No kidding! Reorganization is very powerful, but it starts with what is given. The cerebrum apparently cannot develop on its own the multitude of connections that are genetically determined in development of the cerebellum and pons. And if neuroscience conjectures (above) are correct about the cerebellum supporting development of cognitive skills with analogs to motor skills, the basis upon which reorganization in the cerebrum starts has developmental deficiencies.
Schmahmann is a big name here, and he articulates what may be the dominant revised view that the cerebellum provides a kind of smoothing function in the supposed information-processing machinery.

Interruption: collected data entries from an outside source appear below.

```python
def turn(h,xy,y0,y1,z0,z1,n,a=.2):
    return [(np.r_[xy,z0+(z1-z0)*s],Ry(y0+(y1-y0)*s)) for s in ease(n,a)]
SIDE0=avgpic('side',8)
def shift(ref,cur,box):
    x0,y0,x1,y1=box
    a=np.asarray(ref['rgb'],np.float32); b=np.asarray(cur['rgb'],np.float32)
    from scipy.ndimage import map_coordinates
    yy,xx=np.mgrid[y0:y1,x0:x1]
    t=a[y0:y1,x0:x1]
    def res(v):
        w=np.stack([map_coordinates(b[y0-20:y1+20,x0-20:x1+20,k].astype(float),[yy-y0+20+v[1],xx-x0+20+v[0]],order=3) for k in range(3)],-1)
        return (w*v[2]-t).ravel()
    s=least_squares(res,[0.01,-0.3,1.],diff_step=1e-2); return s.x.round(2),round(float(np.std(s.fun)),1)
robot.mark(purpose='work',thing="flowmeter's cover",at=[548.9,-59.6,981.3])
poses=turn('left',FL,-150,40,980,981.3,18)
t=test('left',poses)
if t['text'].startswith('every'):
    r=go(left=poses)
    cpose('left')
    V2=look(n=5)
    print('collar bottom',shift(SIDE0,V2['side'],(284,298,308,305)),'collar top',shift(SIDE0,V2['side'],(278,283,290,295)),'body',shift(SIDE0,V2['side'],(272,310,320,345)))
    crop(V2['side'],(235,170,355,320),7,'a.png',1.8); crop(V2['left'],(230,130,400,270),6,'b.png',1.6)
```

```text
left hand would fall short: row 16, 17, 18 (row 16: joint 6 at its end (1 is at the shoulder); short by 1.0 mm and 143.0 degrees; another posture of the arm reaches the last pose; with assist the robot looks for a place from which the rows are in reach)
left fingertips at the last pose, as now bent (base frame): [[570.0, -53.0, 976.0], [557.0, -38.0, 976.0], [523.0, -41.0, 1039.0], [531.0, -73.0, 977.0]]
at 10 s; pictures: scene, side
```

Research on … people [lacking a cerebellum] supports the idea that the cerebellum really has just one job: It takes clumsy actions or functions and makes them more refined. “It doesn’t make things. It makes things better,” Schmahmann says.
That’s pretty straightforward when it comes to movement. The brain’s motor cortex tells your legs to start walking. The cerebellum keeps your stride smooth and steady and balanced.
“What we now understand is what that cerebellum is doing to movement, it’s also doing to intellect and personality and emotional processing,” Schmahmann says.
Unless you don’t have a cerebellum. Then, Schmahmann says, a person’s thinking and emotions can become as clumsy as their movements.
[This quotation is from the NPR transcript linked above.]
From these and other observations, I infer that systems in the cerebellum control Configuration, Transition, and Relationship perceptions–an empirical proposition that is amenable to test. Transition control is about smooth changes in relationships and configurations. Without good control of Transitions, or without good control of the relationships and configurations that are changing or being changed, dysmetria results.
I believe that these are all closely similar in structure and function, differing in the perceptions that their input functions assemble and the reference values that their error signals adjust. That is, there is every reason to suppose that expansion of the cerebellum creating its posterior lobe was accomplished by replicating control structures of the same kind that have served more ‘concrete’ purposes in the older anterior lobe of the cerebellum. This is what I mean when I say that systems originally created for ‘concrete’ control of environmentally perceived configurations, relationships, and their transitions, etc. are ‘repurposed’ for control of configurations and relationships among ‘abstract’ concepts, and their transitions, etc. Introspection on subjective visual and kinesthetic correlates of thinking processes is consistent with this, as also e.g. subjective visual and kinesthetic correlates of the configurations, relationships, and transitions perceived while listening to a Bach trio sonata. This is what I mean when I say that structures developed in the anterior lobe of the cerebellum by evolution and learning for controlling ‘concrete’ configurations, relationships, and transitions are ‘repurposed’ in the posterior lobe for controlling more ‘abstract’ configurations, relationships, and transitions. Some of the quoted testimony of neuroscientists suggests that control of the former sort provides some kind of guidance or template for learning control of the latter sort. If that process can be demonstrated more explicitly, it would be a good candidate for the verb “repurposing”.
Importantly, the cerebellum has many projections into the limbic system and is seen as integrating affect with cognitive processing. I initiated a topic about the creation of emotion perceptions from perceptions in the somal branch of the hierarchy in the Emotion category.
Orders of perception above Configuration, Transition, and Relationship perceptions are essentially different. Sequence perceptions (and well-skilled, short Event perceptions) require temporal separation of input perceptions, and Planning involves control of alternative sequences in imagination. (Talk of Programs enmeshes us in the misleading computational metaphor. But that is another topic.)